En UZUN gece... 21 Aralık...

Coğrafya biliminin tespitine göre böyle. Dünyanın hareketleri işte :)) Bu konuyu hiç sevmezdim. Üniversite hazırlıkta iken denemelerde üç soru çıkardı bir türlü bu konu yüzünden sosyali ful çekemezdim. Sanırım bu nedenle ya da dünyanın bir bir hali işte bu konu beni hep germiştir. Dolayısıyla en çok çalıştığım konu olmuş sınavda da bu soruları doğru cevaplayınca puanım fırlamış, öylesine tepeye yazdığım hukuk tercihine yerleşmiştim. Tercih dediysem şimdiki gibi değil. Gençler şanslı, şimdilerde ellerindeki puana göre sıralama yapıp ayaklarını yorganlarına göre uzatıyorlar. Biz, üniversite sınavına girmeden bu tercihleri yapmak zorunda kalan, piyangodan çıkmışcasına sürprizlerle karşılaşıp aslında istemediği yerlerde kendini bulan insanlardık. 

Ben de bu dünyanın hareketleri konusunu öğrenmesem belki bu gün yaşadığım zorlu hukuk yolculuğuna çıkmayacaktım ama kader işte. Hayat yazıyor, biz oynuyoruz. O yüzden hem geceleri yaşayan biri olarak en uzun geceyi sever hem de içimde arka akaya devrilen keşkeler bloklarının altında kalırım her 21 Aralık'ta.
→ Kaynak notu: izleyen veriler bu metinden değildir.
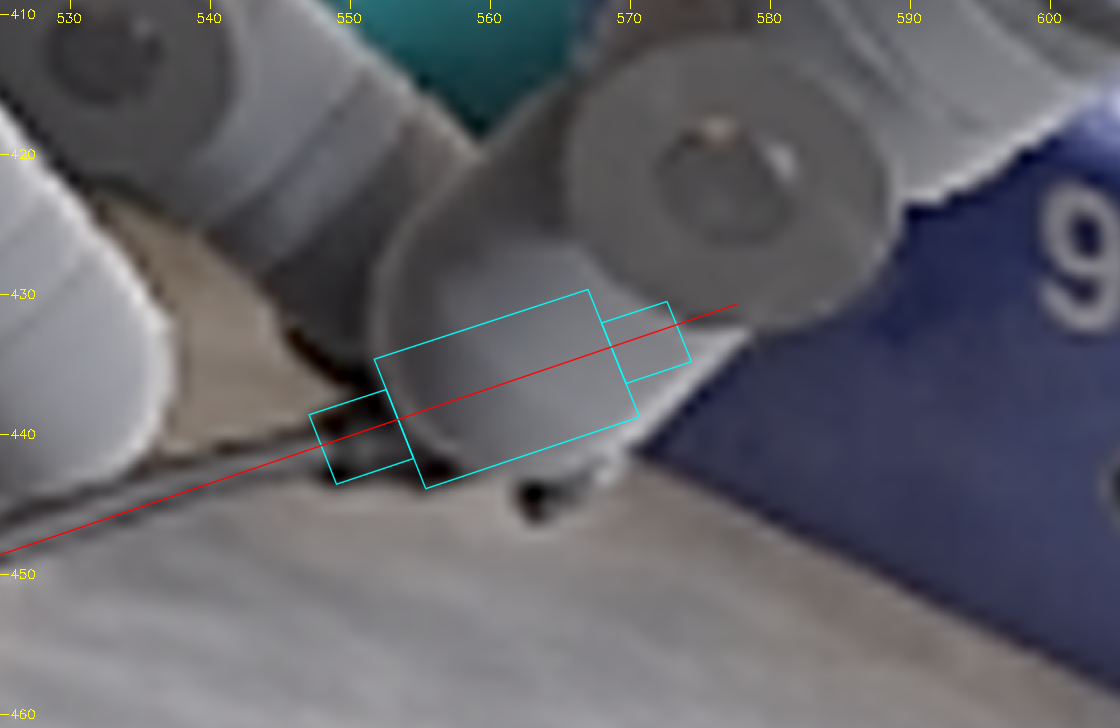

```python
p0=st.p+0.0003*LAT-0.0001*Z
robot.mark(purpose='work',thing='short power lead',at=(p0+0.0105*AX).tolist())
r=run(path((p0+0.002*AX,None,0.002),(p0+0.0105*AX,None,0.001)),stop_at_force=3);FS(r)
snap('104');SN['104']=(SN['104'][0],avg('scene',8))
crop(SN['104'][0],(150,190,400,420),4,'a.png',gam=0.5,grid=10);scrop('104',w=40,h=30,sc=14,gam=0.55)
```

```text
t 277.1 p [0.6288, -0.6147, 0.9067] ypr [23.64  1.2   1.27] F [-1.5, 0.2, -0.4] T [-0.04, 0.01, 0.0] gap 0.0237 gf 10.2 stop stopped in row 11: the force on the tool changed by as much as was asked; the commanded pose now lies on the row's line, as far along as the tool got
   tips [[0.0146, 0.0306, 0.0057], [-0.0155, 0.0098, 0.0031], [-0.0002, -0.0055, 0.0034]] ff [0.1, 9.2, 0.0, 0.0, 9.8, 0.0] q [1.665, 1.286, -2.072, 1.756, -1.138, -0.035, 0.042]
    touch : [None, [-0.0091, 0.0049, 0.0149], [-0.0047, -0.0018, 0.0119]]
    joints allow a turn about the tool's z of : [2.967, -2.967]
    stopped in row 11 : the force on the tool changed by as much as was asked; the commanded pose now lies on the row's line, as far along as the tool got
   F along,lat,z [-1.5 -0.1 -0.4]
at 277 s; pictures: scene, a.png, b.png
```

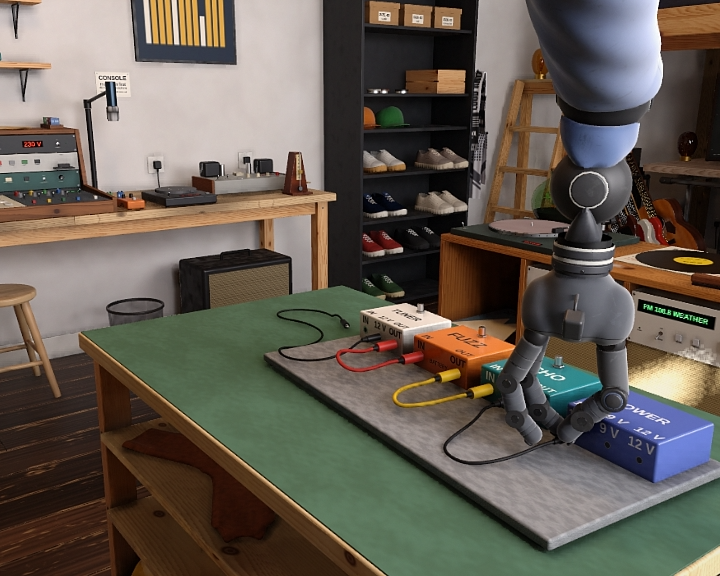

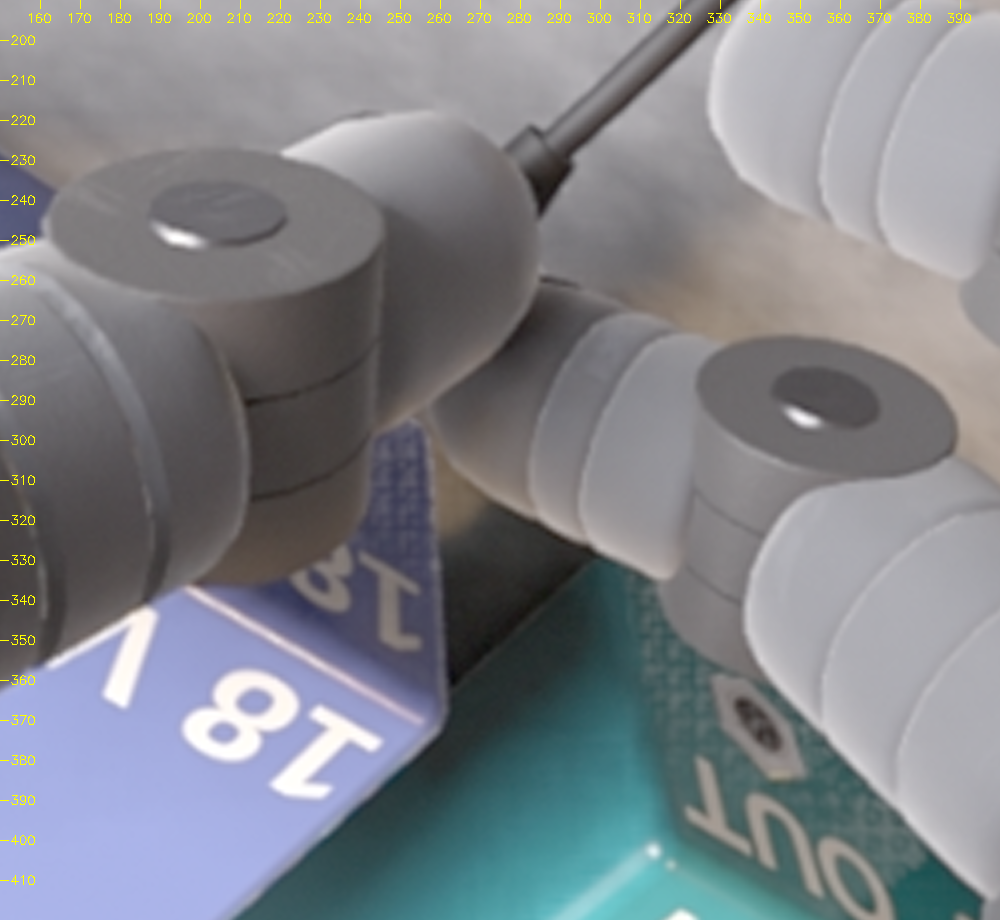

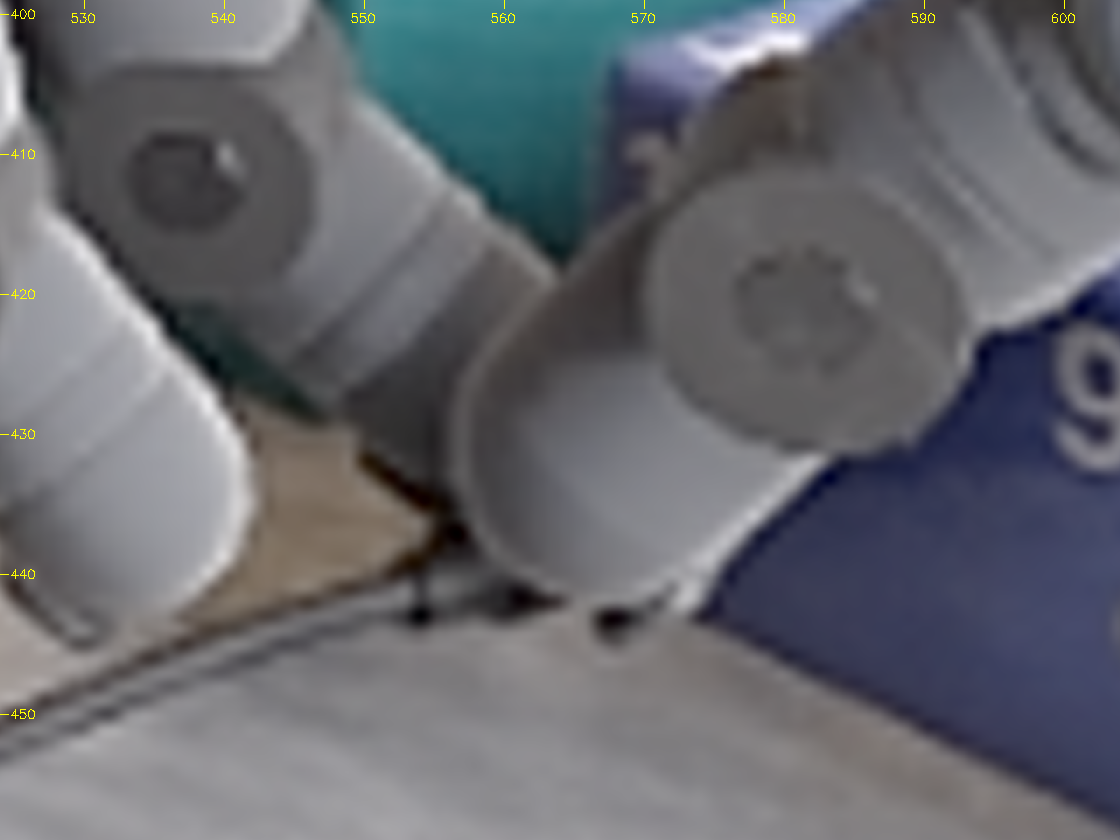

Oysa senaryosuna çok da müdahale şansımız olmayan yaşamlarımızda hepimiz bir oyuncuyuz. Sinopsis de elimizde yok. Dolayısıyla hayat belirsizliklerle dolu. Bu bazen bir nimet, misal öleceğimizi bilip tarihini bilmememiz gibi bazen de imtihan sebebi: Uzun gecelerin hiç bitmemesi gibi.


O yüzden fizik aleminde en uzun gece şuan içinde bulunduğumuz 21 Aralık olsa da, ruhen uzun geceler başka başkadır:

Ölüm döşeğindeki bir hastanın hali ile ameliyattan çıkan ve o geceyi atlatırsa yaşama bağlanacak bir insan ile onu dışarıda bekleyen ailesinin ruh hali 21 Aralık'la kıyaslanamaz. 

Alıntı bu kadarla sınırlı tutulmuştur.